Less Proof, More Imprecision
The pressure to arrive at proof might be getting in the way of thinking bigger, planning longer-term, and acting upstream.
Publicly-traded companies are regularly criticized for optimizing around their quarterly earnings and not thinking long-term about their business, and I’m beginning to think that the stringent impact metrics imposed upon us (or self-imposed on ourselves) are our sector’s equivalent of quarterly earnings reports.
The pressure to arrive at proof might be getting in the way of thinking bigger, planning longer-term, and acting upstream. For a publicly-traded company to disrupt itself and reinvent its business, it needs to contend with the reactions it will face in the public markets. Non-profits and social enterprises that are held to precise proof-points of impact face similar consequences: they struggle to work upstream into root causes, they are held back from thinking divergently about where the space is trending.
Better to demonstrate to a funder that we can guarantee delivery of 3,000 meals every month at the soup kitchen than to begin some imprecise, upstream work addressing the drivers of homeless that could be difficult to prove. That upstream work might not be effective (in which case funding is lost) and/or that upstream work might be so far upstream that it’s nearly impossible to prove effectiveness (in which case funding is also lost). Our system rewards short-term precision and proof because we are in a rat race that optimizes for the quick-ripening/low-hanging fruit of impact.
I’d suggest those of us in the impact investing, social enterprise, and philanthropic spaces consider two lines of inquiry:
- At what point are our standards of precision and our thresholds of proof a barrier to real impact instead of an enabler of it? We need to embrace greater imprecision and lower our standards of proof. For example, when the only eligible grantees for a foundation’s “big bet” are those with a randomized control trial, is that a big bet or a safe bet? As long as we operate within the narrow confines of precision, we limit our ability to try experimental or upstream approaches.

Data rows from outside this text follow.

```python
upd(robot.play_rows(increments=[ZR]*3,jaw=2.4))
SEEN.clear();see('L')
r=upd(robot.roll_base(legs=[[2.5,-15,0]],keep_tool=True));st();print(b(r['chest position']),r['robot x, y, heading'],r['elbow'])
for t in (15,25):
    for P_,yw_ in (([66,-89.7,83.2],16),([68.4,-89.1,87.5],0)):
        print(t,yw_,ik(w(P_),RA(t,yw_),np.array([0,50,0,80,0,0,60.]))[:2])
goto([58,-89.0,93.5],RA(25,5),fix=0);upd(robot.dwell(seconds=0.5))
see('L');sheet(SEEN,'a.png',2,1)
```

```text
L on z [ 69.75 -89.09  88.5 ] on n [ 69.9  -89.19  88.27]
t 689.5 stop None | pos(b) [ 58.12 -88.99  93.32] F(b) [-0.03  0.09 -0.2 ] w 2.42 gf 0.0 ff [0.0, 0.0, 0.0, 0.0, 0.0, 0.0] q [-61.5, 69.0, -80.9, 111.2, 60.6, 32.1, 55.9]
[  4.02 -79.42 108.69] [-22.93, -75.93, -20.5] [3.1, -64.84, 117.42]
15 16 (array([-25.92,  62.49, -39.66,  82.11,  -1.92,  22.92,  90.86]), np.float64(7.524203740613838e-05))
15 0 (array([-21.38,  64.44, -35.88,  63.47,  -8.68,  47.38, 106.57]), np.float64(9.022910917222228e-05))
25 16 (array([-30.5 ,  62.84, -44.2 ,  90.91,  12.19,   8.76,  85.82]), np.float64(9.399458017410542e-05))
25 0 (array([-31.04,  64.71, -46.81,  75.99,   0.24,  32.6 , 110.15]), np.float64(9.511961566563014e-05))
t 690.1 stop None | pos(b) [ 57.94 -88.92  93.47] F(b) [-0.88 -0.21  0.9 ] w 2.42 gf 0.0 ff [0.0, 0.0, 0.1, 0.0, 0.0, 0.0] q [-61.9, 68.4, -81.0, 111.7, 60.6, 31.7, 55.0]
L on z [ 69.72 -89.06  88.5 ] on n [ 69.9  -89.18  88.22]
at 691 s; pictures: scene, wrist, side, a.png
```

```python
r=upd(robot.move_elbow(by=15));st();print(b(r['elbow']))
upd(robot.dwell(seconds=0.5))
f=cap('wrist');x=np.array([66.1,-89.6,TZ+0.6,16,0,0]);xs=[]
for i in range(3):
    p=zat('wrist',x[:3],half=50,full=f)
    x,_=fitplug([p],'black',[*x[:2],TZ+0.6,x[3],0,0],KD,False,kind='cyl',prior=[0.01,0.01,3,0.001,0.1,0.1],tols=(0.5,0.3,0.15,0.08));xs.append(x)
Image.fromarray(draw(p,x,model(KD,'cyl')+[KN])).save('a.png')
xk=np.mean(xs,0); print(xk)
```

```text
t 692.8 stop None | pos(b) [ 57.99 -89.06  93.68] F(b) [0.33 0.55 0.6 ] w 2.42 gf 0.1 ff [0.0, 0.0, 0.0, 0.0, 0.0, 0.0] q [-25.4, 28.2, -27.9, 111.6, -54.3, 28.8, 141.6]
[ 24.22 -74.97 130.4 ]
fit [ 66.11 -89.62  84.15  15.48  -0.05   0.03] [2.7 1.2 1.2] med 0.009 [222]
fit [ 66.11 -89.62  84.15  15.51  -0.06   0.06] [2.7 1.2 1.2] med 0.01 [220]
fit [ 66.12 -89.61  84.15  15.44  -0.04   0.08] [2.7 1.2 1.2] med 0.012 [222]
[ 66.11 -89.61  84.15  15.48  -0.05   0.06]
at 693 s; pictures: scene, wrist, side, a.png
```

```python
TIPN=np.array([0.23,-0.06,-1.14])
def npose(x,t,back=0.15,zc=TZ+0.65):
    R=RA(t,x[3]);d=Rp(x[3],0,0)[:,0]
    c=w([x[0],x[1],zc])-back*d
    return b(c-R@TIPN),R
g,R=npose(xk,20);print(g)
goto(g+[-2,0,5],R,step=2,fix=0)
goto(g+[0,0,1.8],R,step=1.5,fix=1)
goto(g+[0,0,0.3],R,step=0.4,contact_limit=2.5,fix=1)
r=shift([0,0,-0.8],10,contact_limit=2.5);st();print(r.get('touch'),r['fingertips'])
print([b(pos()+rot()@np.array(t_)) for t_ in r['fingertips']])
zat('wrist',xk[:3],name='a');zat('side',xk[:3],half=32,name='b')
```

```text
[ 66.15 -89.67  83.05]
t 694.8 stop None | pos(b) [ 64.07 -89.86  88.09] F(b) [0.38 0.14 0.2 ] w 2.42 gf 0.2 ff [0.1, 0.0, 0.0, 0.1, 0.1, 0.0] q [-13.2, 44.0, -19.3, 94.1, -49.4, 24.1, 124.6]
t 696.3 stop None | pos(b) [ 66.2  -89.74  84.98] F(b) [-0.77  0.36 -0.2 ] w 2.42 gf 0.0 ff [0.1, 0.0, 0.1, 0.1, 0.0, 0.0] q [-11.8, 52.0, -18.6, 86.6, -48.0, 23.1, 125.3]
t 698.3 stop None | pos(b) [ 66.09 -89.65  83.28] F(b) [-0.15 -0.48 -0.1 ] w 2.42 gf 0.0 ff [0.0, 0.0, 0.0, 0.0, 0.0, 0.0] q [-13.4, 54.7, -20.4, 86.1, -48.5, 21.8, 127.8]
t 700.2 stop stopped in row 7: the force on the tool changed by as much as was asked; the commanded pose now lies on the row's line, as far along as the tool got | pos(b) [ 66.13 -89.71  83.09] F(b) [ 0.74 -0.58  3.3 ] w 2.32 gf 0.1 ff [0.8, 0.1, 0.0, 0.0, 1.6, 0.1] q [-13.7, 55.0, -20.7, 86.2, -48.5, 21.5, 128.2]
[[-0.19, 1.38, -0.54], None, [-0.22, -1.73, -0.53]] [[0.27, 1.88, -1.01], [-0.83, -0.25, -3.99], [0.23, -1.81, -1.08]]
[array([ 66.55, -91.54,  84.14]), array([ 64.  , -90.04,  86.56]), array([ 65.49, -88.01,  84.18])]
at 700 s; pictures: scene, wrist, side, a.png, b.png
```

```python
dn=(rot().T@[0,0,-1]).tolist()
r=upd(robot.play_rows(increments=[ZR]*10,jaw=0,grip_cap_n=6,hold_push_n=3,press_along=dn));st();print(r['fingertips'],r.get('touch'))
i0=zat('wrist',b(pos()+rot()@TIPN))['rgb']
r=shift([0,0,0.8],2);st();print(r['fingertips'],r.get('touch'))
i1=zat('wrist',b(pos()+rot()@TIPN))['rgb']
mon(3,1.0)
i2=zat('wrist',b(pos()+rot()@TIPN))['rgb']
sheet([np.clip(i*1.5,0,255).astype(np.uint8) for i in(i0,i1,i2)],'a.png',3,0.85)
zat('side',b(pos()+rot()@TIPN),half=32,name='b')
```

- When is our obsession with precision and proof of impact more about reinforcing our need to be right and less about determining that impact is actually happening? Is it possible that both the obsession with quantitative metrics and the relentless drive towards proof are sometimes more about our own fragile need to know beyond-a-shadow-of-a-doubt that our money and our work are actually effective? What is it about being imprecise that makes us so uncomfortable?